I celebrated with a toast of sake (having no champagne in the house). The slaughter of wolves once the protection was lifted in April was truly disturbing to watch. According to the NRDC, 106 wolves have been killed since then—at a rate of almost one a day.

wolf in snow 3.jpg copy.jpgWhen you consider the statistics, the rage against wolves is a bit perplexing. Only 1% of livestock losses are attributed to wolves—for example, in Montana only four sheep and thirty-six cattle were killed in 2006, and reimbursement programs by non-profits have been established to compensate for those losses. The NRDC website states that “a person in wolf country has a greater chance of being hit by lightning, dying of a bee sting or being killed in a vehicle collision with a deer than being injured by a wolf.”

Last year I hiked with a friend up the Lamar River Trail in Yellowstone. Out of the nearby forest rose the chorus of a wolf pack. As we listened to the musical howls, tears came to my eyes. We were in the presence of wildness, and were listening to what Aldo Leopold described as “an outburst of wild defiant sorrow, and of contempt for all the adversities of the world.”

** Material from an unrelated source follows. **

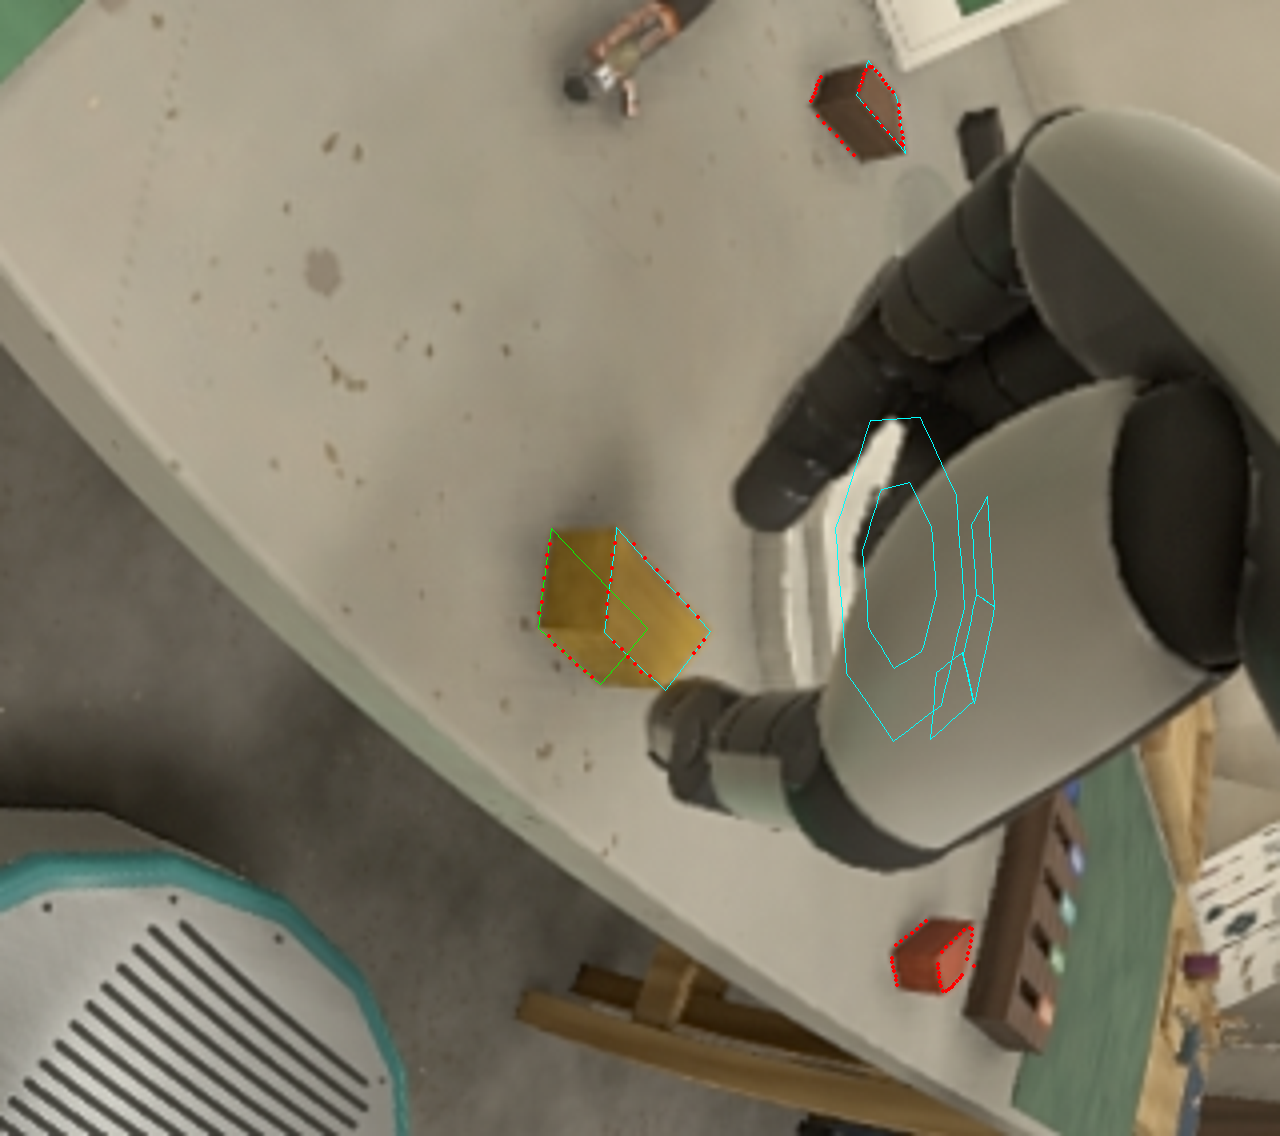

Why are we so threatened by wolves and other predators? I understand they can be scary, injure people and livestock, and cause an occasional death, but so can automobiles and we certainly don’t advocate against the wholesale destruction of the car. Is our fear of death making us miss vital and beautiful (but perhaps not safe) experiences? I think so. And on that theme, I’ll end with another quote from Leopold from his affecting essay, “Thinking Like a Mountain.”

“We all strive for safety, prosperity, comfort, long life, and dullness. The deer strives with his supple legs, the cowman with trap and poison, the statesman with pen, the most of us with machines, votes, and dollars, but it all comes to the same thing: peace in our time. A measure of success in this is all well enough, and perhaps is a requisite to objective thinking, but too much safety seems to yield only danger in the long run. Perhaps this is behind Thoreau's dictum: In wildness is the salvation of the world. Perhaps this is the hidden meaning in the howl of the wolf, long known among mountains, but seldom perceived among men.”